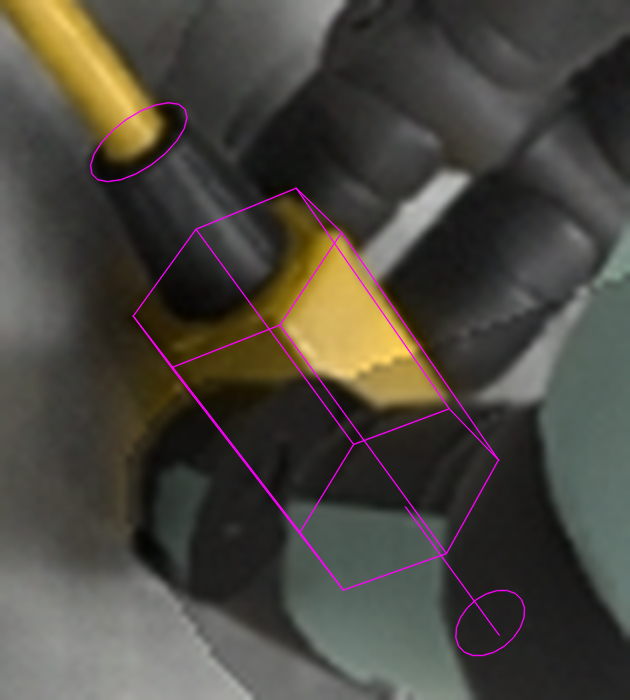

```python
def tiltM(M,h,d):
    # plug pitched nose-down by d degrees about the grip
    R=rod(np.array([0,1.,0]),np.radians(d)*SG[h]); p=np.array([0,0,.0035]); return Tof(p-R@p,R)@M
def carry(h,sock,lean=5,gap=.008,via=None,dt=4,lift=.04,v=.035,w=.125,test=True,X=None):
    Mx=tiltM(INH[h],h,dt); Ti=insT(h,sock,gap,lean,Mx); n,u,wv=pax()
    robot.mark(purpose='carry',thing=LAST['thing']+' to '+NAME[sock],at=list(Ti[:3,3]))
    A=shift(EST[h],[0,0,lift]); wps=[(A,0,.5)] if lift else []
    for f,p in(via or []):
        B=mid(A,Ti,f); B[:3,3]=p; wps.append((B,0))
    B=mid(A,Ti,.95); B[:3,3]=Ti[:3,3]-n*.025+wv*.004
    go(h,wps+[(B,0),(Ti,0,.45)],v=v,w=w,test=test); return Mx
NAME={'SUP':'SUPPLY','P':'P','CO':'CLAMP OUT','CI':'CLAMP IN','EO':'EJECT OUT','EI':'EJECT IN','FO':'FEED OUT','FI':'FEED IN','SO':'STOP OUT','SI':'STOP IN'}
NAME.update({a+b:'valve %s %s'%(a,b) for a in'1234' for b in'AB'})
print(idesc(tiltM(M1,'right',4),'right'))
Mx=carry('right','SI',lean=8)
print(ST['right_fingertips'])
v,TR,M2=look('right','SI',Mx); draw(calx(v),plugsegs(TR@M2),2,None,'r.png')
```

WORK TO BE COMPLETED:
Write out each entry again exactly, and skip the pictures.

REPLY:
```python
def tiltM(M,h,d):
    # plug pitched nose-down by d degrees about the grip
    R=rod(np.array([0,1.,0]),np.radians(d)*SG[h]); p=np.array([0,0,.0035]); return Tof(p-R@p,R)@M
def carry(h,sock,lean=5,gap=.008,via=None,dt=4,lift=.04,v=.035,w=.125,test=True,X=None):
    Mx=tiltM(INH[h],h,dt); Ti=insT(h,sock,gap,lean,Mx); n,u,wv=pax()
    robot.mark(purpose='carry',thing=LAST['thing']+' to '+NAME[sock],at=list(Ti[:3,3]))
    A=shift(EST[h],[0,0,lift]); wps=[(A,0,.5)] if lift else []
    for f,p in(via or []):
        B=mid(A,Ti,f); B[:3,3]=p; wps.append((B,0))
    B=mid(A,Ti,.95); B[:3,3]=Ti[:3,3]-n*.025+wv*.004
    go(h,wps+[(B,0),(Ti,0,.45)],v=v,w=w,test=test); return Mx
NAME={'SUP':'SUPPLY','P':'P','CO':'CLAMP OUT','CI':'CLAMP IN','EO':'EJECT OUT','EI':'EJECT IN','FO':'FEED OUT','FI':'FEED IN','SO':'STOP OUT','SI':'STOP IN'}
NAME.update({a+b:'valve %s %s'%(a,b) for a in'1234' for b in'AB'})
print(idesc(tiltM(M1,'right',4),'right'))
Mx=carry('right','SI',lean=8)
print(ST['right_fingertips'])
v,TR,M2=look('right','SI',Mx); draw(calx(v),plugsegs(TR@M2),2,None,'r.png')
```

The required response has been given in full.